L’équilibre et la nuance nécessaires
Mais est-ce qu’un modèle de culture devrait être priorisé à un autre? L'enseignant au cégep de Victoriaville espère une agriculture plurielle et multifonctionnelle pour le Québec. « Mon rêve, c'est que les gens fassent des jardins dans leur cour, qu'il y ait plus de paysans dans les campagnes, des microfermes rentables. […] Oui, la place à la culture industrielle ou à la grande culture, mais axé sur la protection de l'environnement et des cours d'eau et sur la santé », imagine-t-il.
Julie Fréchette, enseignante à l’Institut de technologie agroalimentaire du Québec (ITAQ), croit pour sa part que « pour l'autonomie alimentaire des Québécois et des Québécoises, l'agriculture intensive est nécessaire », bien qu’elle applaudisse les fermes qui tiennent compte des enjeux environnementaux et sociaux. « Même s'il y a des courants forts qui s'installent tranquillement, la majorité des consommateurs veut encore acheter en abondance des aliments de qualité à bon marché », souligne-t-elle.

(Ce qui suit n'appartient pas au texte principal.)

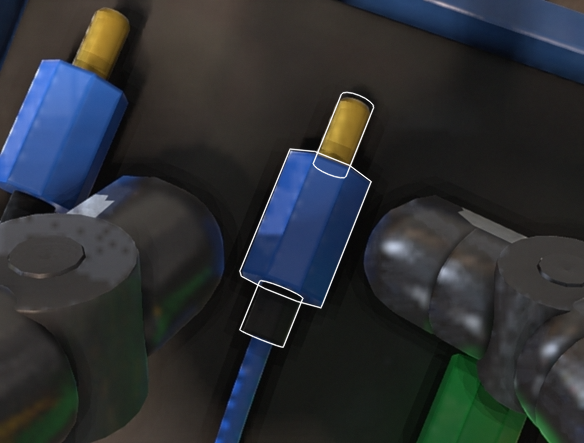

Pourtant, aux Fermes Lufa, aucun idéal ne semble trop hors d’atteinte pour être envisagé. « Une autonomie alimentaire en produits frais pour les Montréalais est entièrement atteignable », défend Loïc Philibert-Ayotte. Selon lui, plusieurs dizaines de leurs serres pourraient suffire à augmenter la capacité de production et nourrir une part considérable de la population québécoise.